I see that there are a few ways we can with this. We can go the cartoony route. There is actually one hilarious card with ducks wearing clothes. I wish I would have snapped a picture of this for the blog because let me tell you, it was a funny one. I actually almost buy this because my love of ducks is just a tad bit behind my love of the color pink BUT I remember that this is not ALL ABOUT ME. Plus, do cartoon ducks really express my feelings about my husband on the fourth anniversary of our marriage? So not only are the ducks out, I also decide to forgo the cartoon dogs, cats, hedgehogs (seriously, you just can't make this shit up) and a few with weirdly misshapen and overweight people.
A few more steps down this aisle and we're at the cards with the scripty print. Excellent. Now I should be able to find something. I pick up the first card.
"On this day, I married my soul mate." Oh no. Here we go.
"God has blessed me with your love." Already pulling the God card.
"I love you more today than yesterday." Um, sometimes. But let's be honest, some days you do really stupid shit and I love you LESS.
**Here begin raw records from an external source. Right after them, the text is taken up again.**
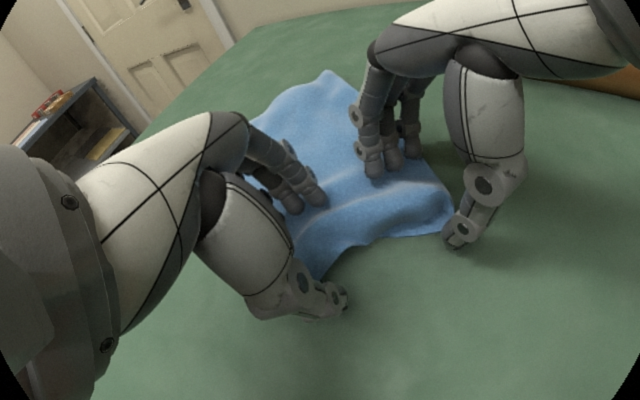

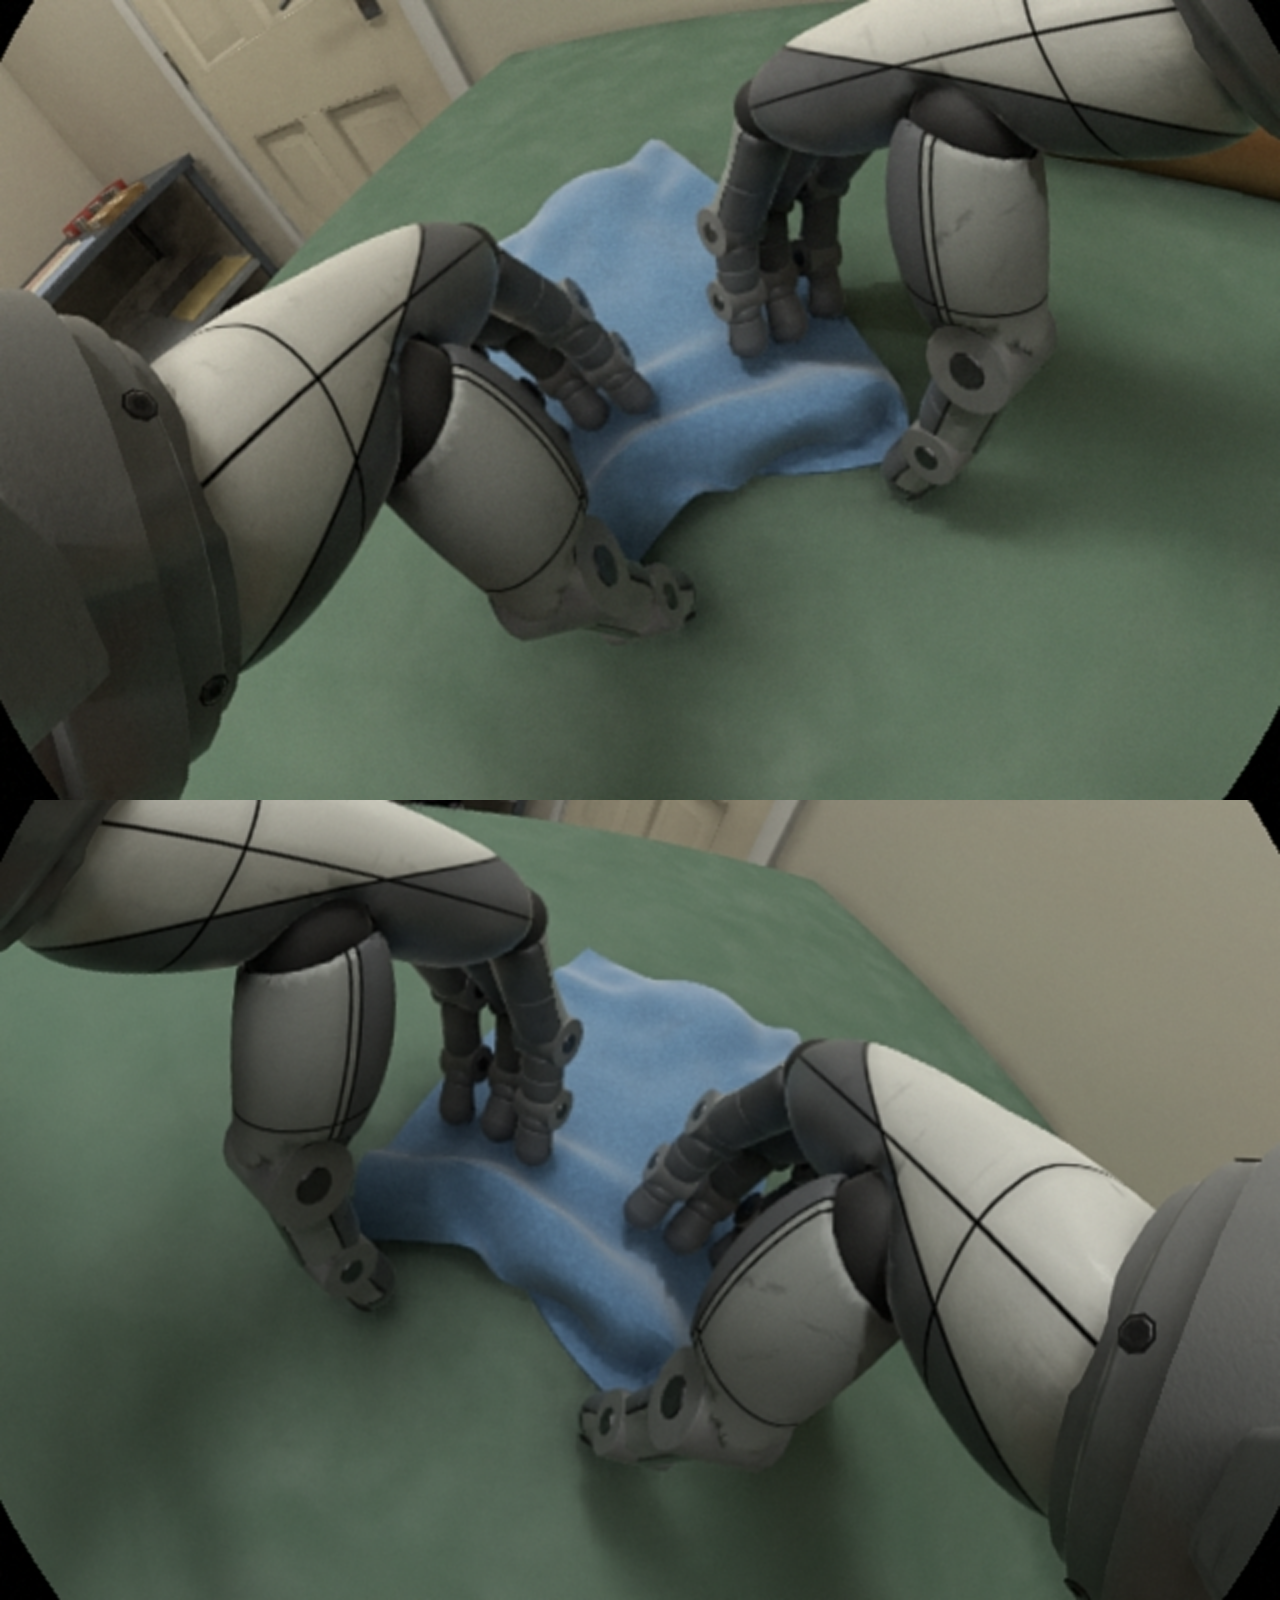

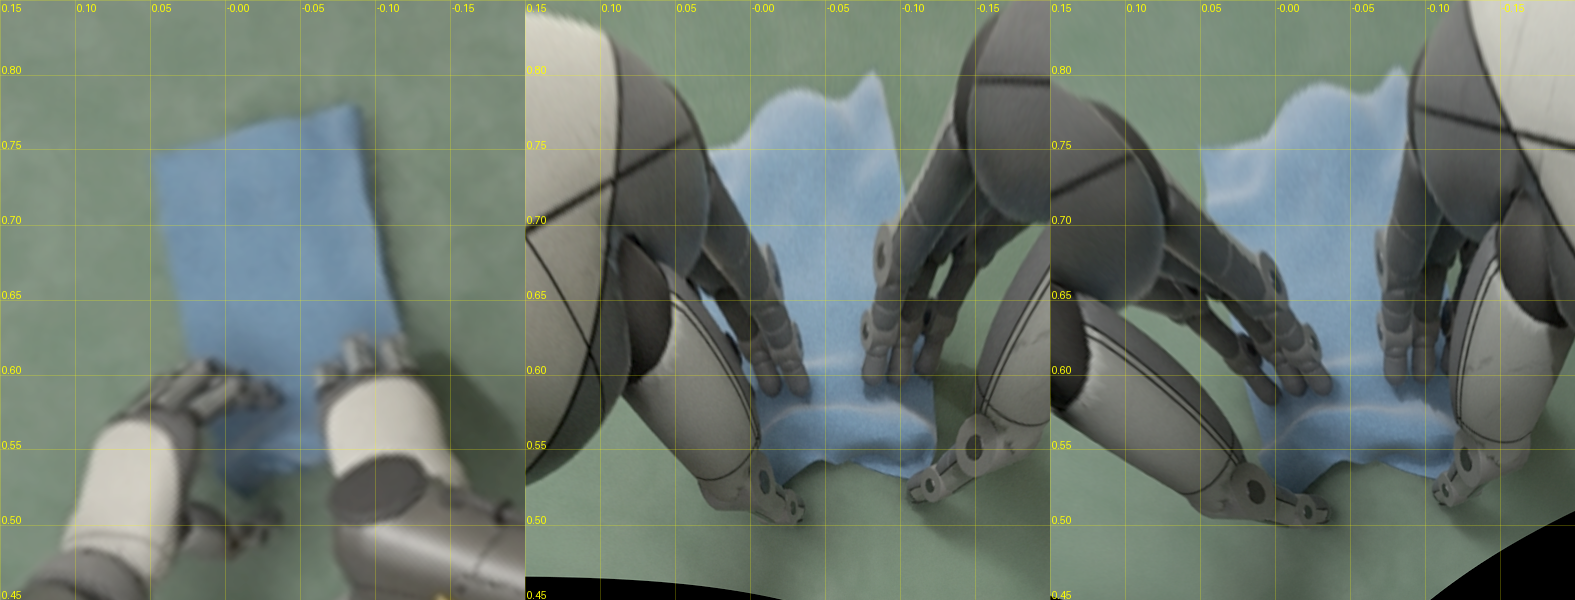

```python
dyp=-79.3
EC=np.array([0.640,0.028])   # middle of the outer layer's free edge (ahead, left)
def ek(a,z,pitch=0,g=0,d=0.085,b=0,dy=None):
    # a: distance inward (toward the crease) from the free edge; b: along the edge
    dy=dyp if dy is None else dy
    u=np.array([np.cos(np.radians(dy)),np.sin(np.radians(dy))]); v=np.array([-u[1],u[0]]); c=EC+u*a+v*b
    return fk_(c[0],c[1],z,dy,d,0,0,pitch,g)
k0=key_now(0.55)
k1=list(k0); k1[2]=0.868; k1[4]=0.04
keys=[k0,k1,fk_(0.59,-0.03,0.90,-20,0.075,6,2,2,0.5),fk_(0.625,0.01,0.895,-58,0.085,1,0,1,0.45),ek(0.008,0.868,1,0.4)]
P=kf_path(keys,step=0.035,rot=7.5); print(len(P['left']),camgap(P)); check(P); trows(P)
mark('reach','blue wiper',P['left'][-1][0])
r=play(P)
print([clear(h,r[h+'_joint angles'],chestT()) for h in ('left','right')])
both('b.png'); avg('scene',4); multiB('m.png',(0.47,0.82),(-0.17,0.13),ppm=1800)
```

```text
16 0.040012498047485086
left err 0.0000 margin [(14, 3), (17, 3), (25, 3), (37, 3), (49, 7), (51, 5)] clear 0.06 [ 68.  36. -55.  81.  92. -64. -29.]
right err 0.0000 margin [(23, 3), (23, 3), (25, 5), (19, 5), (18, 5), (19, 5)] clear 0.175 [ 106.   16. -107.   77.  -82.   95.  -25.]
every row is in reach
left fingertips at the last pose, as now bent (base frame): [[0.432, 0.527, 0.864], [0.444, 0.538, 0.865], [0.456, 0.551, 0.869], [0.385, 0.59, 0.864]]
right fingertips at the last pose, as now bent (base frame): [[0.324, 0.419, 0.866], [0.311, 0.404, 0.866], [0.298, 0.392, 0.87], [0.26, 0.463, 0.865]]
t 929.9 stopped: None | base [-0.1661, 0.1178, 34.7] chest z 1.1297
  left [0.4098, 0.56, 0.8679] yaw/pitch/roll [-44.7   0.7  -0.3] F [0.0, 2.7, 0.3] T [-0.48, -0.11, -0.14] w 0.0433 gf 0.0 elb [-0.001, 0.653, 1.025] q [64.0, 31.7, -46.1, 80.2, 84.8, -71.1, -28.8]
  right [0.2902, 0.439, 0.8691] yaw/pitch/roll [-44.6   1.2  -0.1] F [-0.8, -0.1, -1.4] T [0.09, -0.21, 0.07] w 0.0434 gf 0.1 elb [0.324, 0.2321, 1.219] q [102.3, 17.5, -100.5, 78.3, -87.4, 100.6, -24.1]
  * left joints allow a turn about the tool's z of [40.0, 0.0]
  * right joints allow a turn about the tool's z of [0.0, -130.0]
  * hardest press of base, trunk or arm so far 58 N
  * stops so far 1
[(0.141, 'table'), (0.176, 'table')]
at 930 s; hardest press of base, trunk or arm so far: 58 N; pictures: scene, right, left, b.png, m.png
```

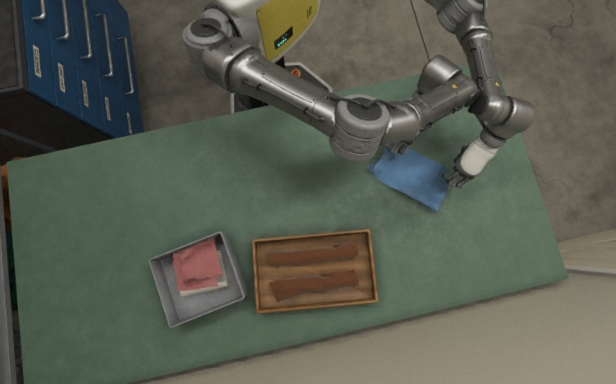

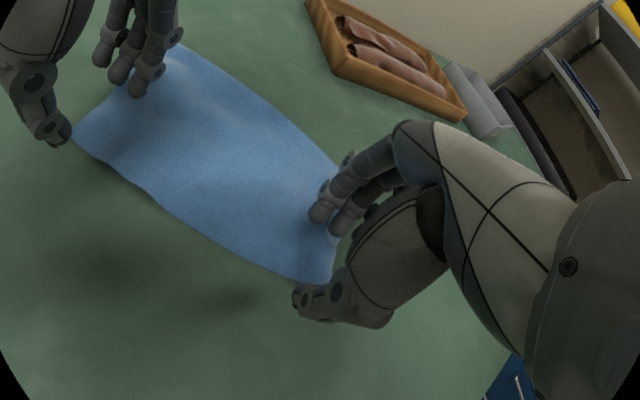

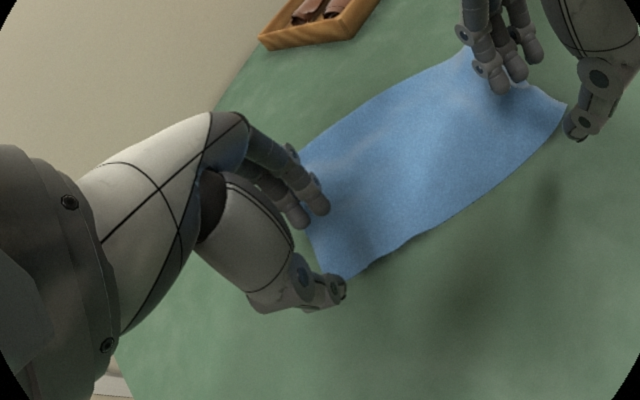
"For the one man I was born to be with." I like to think that I was born to do something awesome. Not that being your wife isn't awesome or anything. I just hope that I get to do something else awesome too. Something more awesome. Uh. Moving on.
"All my best moments are spent with you." ALL of them? You never have, like a great day just being by yourself, reading a book or something?!?!
I'm going to be honest with you. I started having an emotional breakdown. Right there in the card aisle. My marriage wasn't like THIS! I didn't feel like ANY OF THESE THINGS. I didn't LOVE MY HUSBAND BEYOND ALL OTHER THINGS OMG. What kind of marriage did I have anyway?! Finally I just grabbed a stupid card (it had some pink on it, I admit it!) and headed for the exit. What did it matter? My marriage was pretty much over anyway.
I drove home trying to cheer myself up. 50% of marriages end in divorce, so I'll be in good company. We made it four years, that's not so bad. Good effort. I beat my husband home, so I went upstairs to sign the card I bought. As I was finishing up, his car pulled up outside and I watched him get out. He pulled out the bags of groceries and a bouquet of flowers. He opened the front door and I heard him greet our dog and cats telling them each how much he missed them that day. I heard him start putting dinner together. I finally went downstairs and he looked up at me - "HEY! I didn't know you were home! I'm glad you're here. You want to give me a hand?"
The rest of the night could have been any other night. I tried to help with dinner and used the hot oil he was heating up for chicken for the garlic I needed for sauce. I transfered it to another pan but the heat was too high and the oil spattered and I burned my arm. I was too lazy to look up the recipe and added the ingredients in the wrong order, but just threw the vodka in the sauce at the end anyway. We moved the cat from the counter no less than twelve times before compromising that he could sit on the towel but NOT the plate. My phone rang off the hook with calls both important (which I ignored) and non-important (which I answered). The dog may or may not have licked the chicken. We finally cracked open a bottle of wine and sat down at the table and as he toasted us with a smile I had to laugh out loud. This was us! In all our messy, complicated glory.
As we finished up our dinner, we exchanged our anniversary cards.
I hope you saw this coming. The one he bought me - totally pink.
I guess we belong together after all.